On the TV screen, sweating, entangled bodies heave and thrust before a backdrop of blue tinsel. The cameras bob and weave with no particular point and the lighting shifts without warning as three or four women service a parade of men. They approach in waves, looking for an opening, some finding one, others waiting in line, masturbating like pale human oil rigs. The women seem barely interested; occasionally one will giggle. It's rote copulation: one, two, three, next.

Now and then the director's voice is heard in the background, giving instructions. “Put a condom on” is not one of them.

This is Fluff Whores, one of two videos made out of extra footage from The World's Biggest Anal Gang Bang, shot earlier this year and released a few months ago by Chatsworth-based Midnight Video. The tape hit the X-rated racks just as the adult video industry was hit by its most serious crisis since porn entered the mainstream with Deep Throat.

Since January, five performers – one male and four females – have tested positive for HIV, the worst outbreak yet in the heterosexual side of the industry. At least two of the infected performers appear in Fluff Whores.

Brooke Ashley is one of them. The 25-year-old Asian-American believes it was on that shoot that she was infected, during unprotected anal sex. Marc Wallice, a veteran male performer who was one of her partners, has also tested positive for the virus.

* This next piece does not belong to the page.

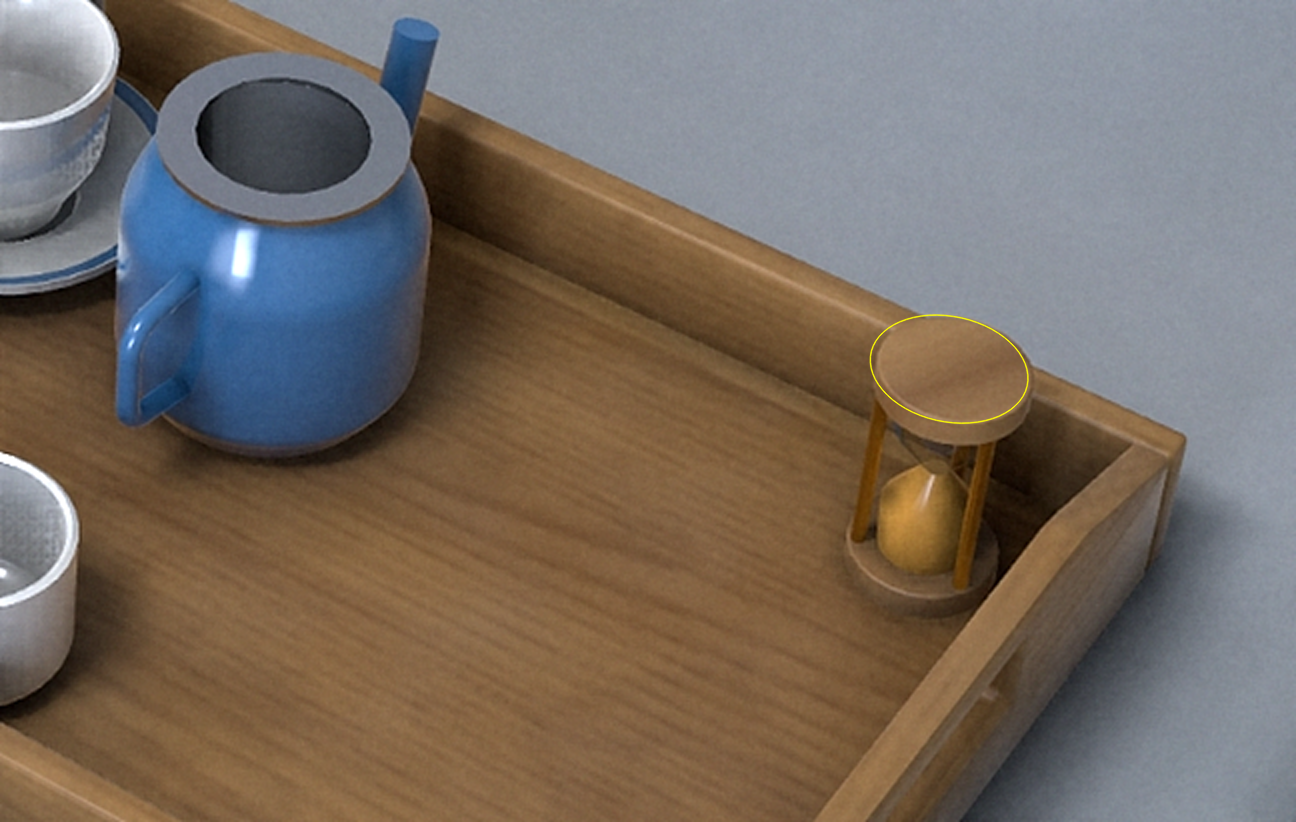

Production manager Randy Munee, whose job it was to check the HIV-test results that performers are supposed to bring with them to the set, recalls that “the producer let Wallice work without proper paperwork. Wallice had a Xerox so bad . . . it looked like a Xerox of a Xerox. I told him that it didn't fly with me.” Munee also maintains he never saw Ashley's test results at all.

“I was known as an anal girl. I was a girl they called for D.P.'s [double penetration],” says Ashley, who lives alone in a Los Angeles apartment. (Her 7-year-old son lives with her father back home in Kansas City.) Over the past six years, Ashley has made lots of porn videos and lots of money – in one month late last year, she estimates, she came close to raking in $20,000. She spent it just as fast. “I worked a lot and I did well for myself. But when you make that kind of money, you don't think it's ever going to end. I used coke and speed and I don't deny it, but I never used needle drugs. Part of the hard part of this business is dealing with how fast you are going. You need to cope. You get depressed.”

Though she has required her partners to wear condoms before, Ashley says that on Fluff Whores, “I was going on faith that no one would shoot with forged documents. I had known Marc for years, so I didn't make him wear one. I was going on good faith.”

The party is over for her, and she doesn't have much to show for it. “This business has been a part of my life for so long it's like a part of my family. I was practically a kid when I got into this,” she says, near tears. “But I never put anything away on the side. I have no retirement, no savings. Nothing.”

That Midnight Video decided to release Fluff Whores in the wake of the AIDS outbreak has her seething.

“I can't believe they are releasing this video,” she says, noting that the company duplicated and shipped the video after her test results, and Wallice's, were known. “They know what I'm going through, and they don't care.”

“Yeah, I heard she's got AIDS or something, or HIV, whatever,” says Midnight Video general manager Karl Sorvino, pointing out that his company did not shoot the video, but merely acquired it for sale. “It doesn't mean anything that she has AIDS. Look, this chick took 50 guys in the ass in one video! This is a surprise? If anyone was going to get it, it was Brooke. Now she's raising a big stink, but no one cares. The video was shot – of course it's going to be released.”

Cash Markman winces when he hears these comments repeated – and, as director of Fluff Whores and The World's Biggest Anal Gang Bang, perhaps he should. A scriptwriter-turned-director who usually works with bigger budgets and actual plots, he seems slightly embarrassed about his participation.

“That's the only gangbang I've done, and I am not trying to pass the buck, but I had to do it,” he says, sounding remarkably like a man who's passing the buck. “I was obligated contractually.” The scene was the producer's idea, Markman swears. Though the plan was to find 50 men to have anal sex with Ashley, Markman estimates about 40 finally performed, and recalls that Ashley did, in fact, ask some of the men to put condoms on and declined to work with a few others – who were promptly told to leave the set. (Ashley has claimed that “it was in the contract that I could only have half the guys wear condoms.”)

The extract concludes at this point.